Anchovies, the kind that are generously soaked in olive oil and neatly packed inside handheld tins, are a pantry staple in my apartment kitchen year-round. Now that spring has officially sprung, anchovies are in their prime. So naturally, I’m indulging in all my favorite recipes — and finding new ways to incorporate the small yet mighty superfood into my everyday meals.
Top them on warm, buttered toast for a hearty breakfast or on pizza for a kick of umami. Toss them into your favorite salads. Enjoy them in homemade protein bowls without the slop, alongside creamy avocado, roasted vegetables and your favorite dressings. Or crack open a fresh tin and enjoy them straight. It doesn’t hurt to throw in a cracker and slices of your favorite cheese, too.

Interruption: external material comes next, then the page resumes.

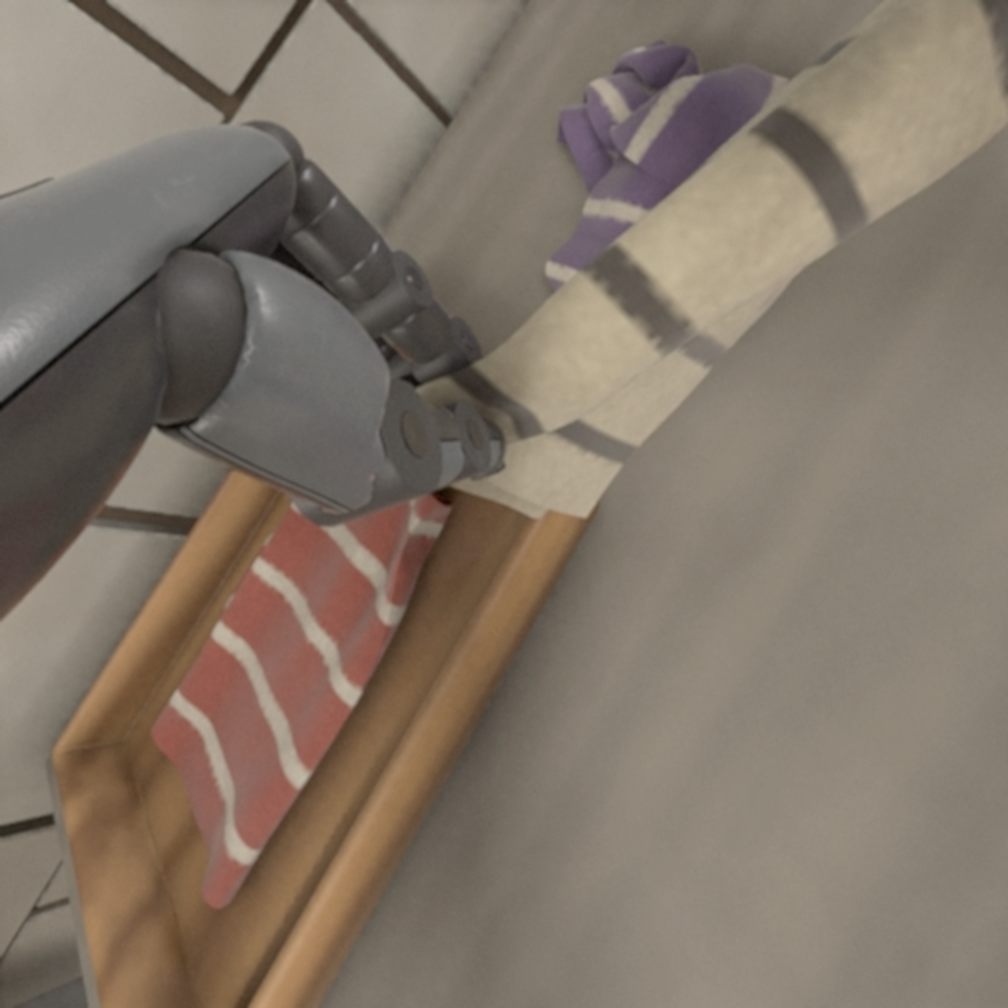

To celebrate the season of both renewal and rejuvenation, I’ve been making my classic pick-me-up recipe: anchovy pasta. Adding anchovies, or any kind of tinned seafood, to pasta is steeped in tradition, dating back to 19th-century Italian cooking. But I’d like to make the case for my pasta, which draws inspiration from classic spaghetti alla puttanesca while doubling down on the acidity, brightness and overall tang. I’m confident that it’ll become one of your go-to dishes this spring as well.

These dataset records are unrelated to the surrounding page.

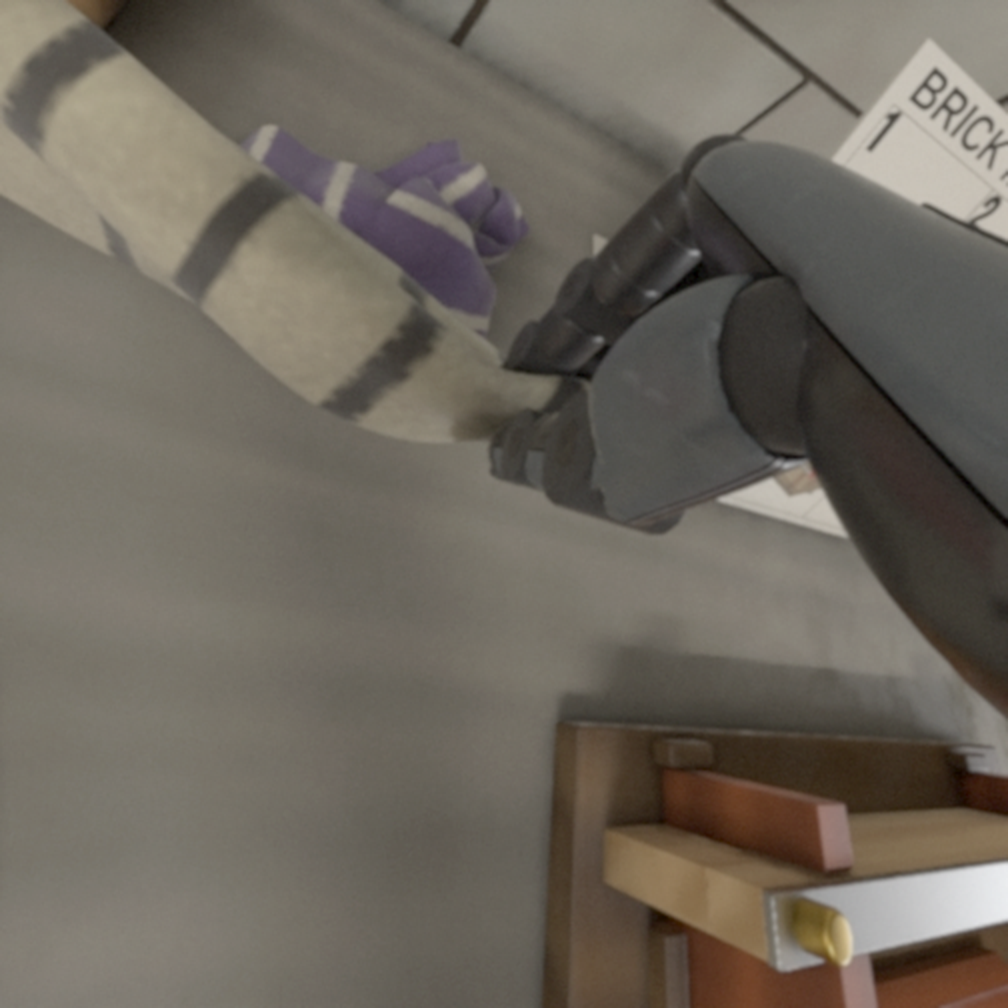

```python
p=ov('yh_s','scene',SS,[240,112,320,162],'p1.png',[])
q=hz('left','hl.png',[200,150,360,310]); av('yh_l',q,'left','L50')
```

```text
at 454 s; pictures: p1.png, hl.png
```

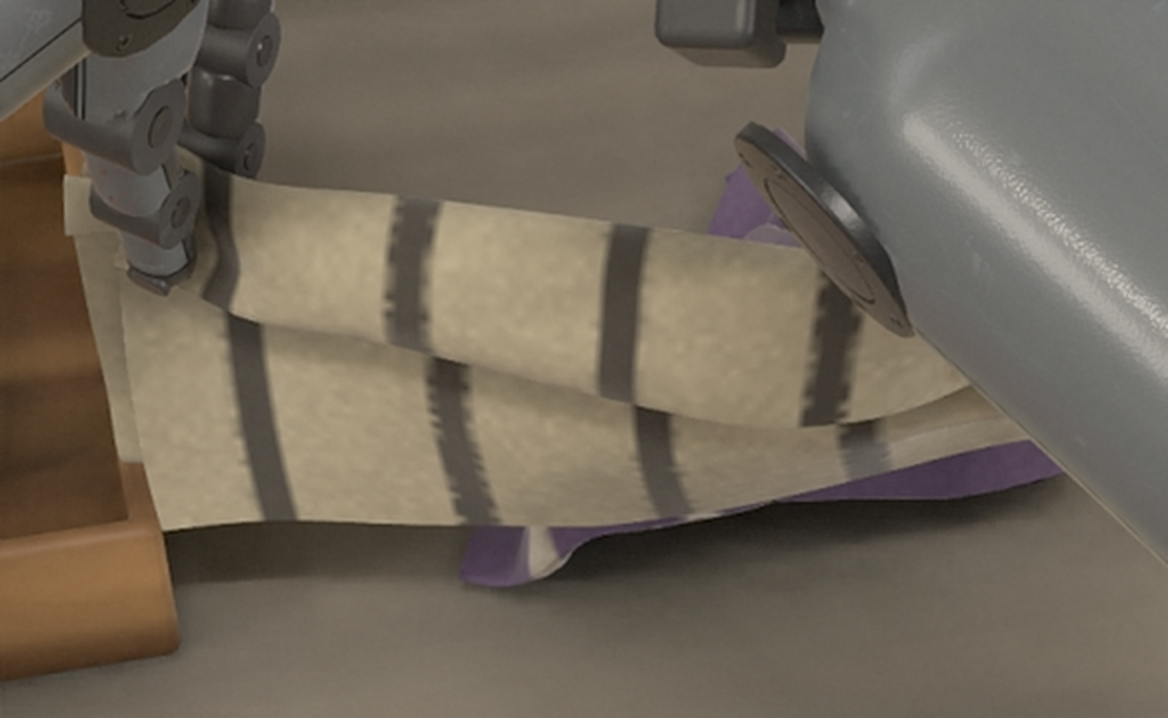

This anchovy pasta was born after hours of scrolling through pasta recipes on Instagram. Feeling inspired, I stood in front of the fridge, grabbing ingredients that would work well together. I had pasta, two tins of anchovies and an unopened tube of tomato pasta ready inside my cabinet. I also had a few cloves of garlic, sticks of butter and fresh lemons. Within a few minutes, dinner was served. And boy, was it delicious.

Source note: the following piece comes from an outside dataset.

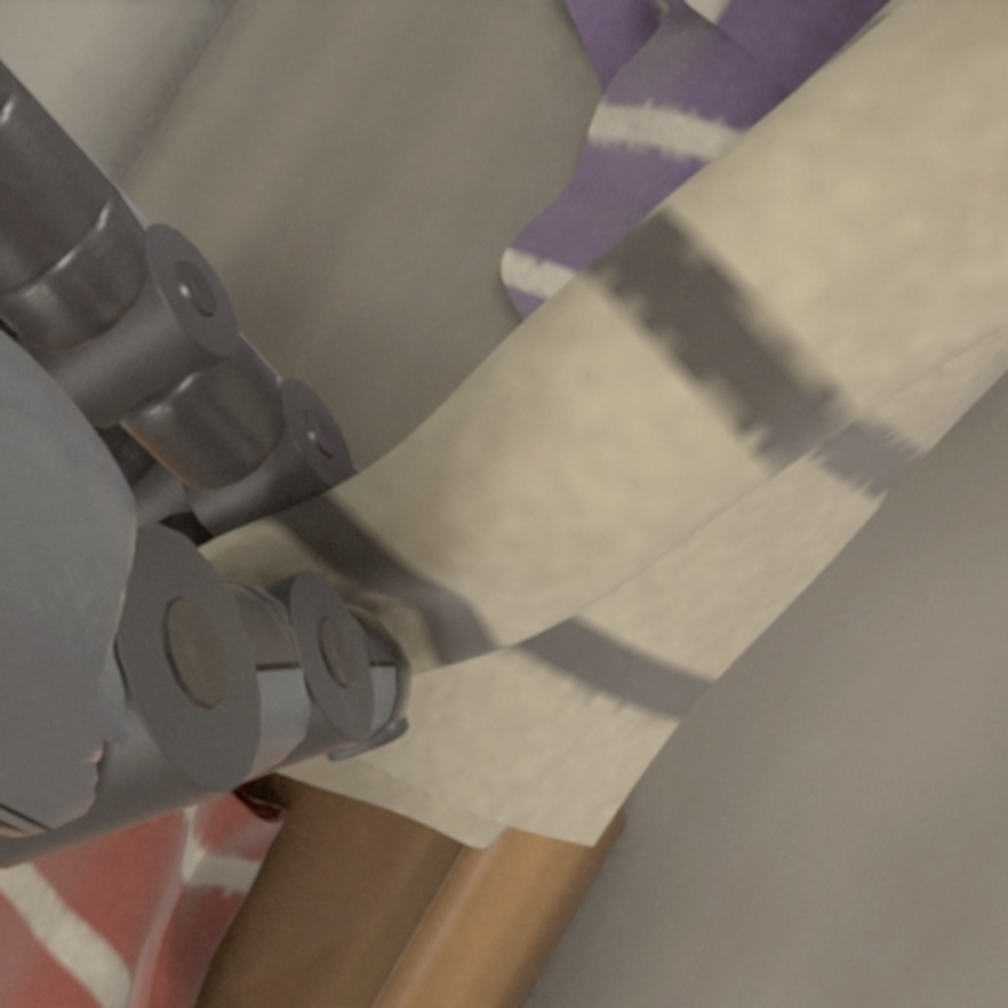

I’m not particular when it comes to my choice of anchovies — I usually will grab whatever is on sale from my local supermarket. But if I had to choose my top pick, it would be Cento’s flat fillet anchovies packed in olive oil. I highly recommend using that anchovy-infused oil when cooking. It’s filled with so much flavor and rich in salt (so much so that I don’t add any seasoning when cooking).
Spring savings are here!
The finished dish is buttery and oily in all the right ways. Green peas add a touch of freshness and earthiness — along with a pop of color. Fresh lemon juice adds vibrancy, while freshly grated Parmesan cheese, which is cooked in the sauce and sprinkled on top of the served pasta, adds a beautiful nuttiness.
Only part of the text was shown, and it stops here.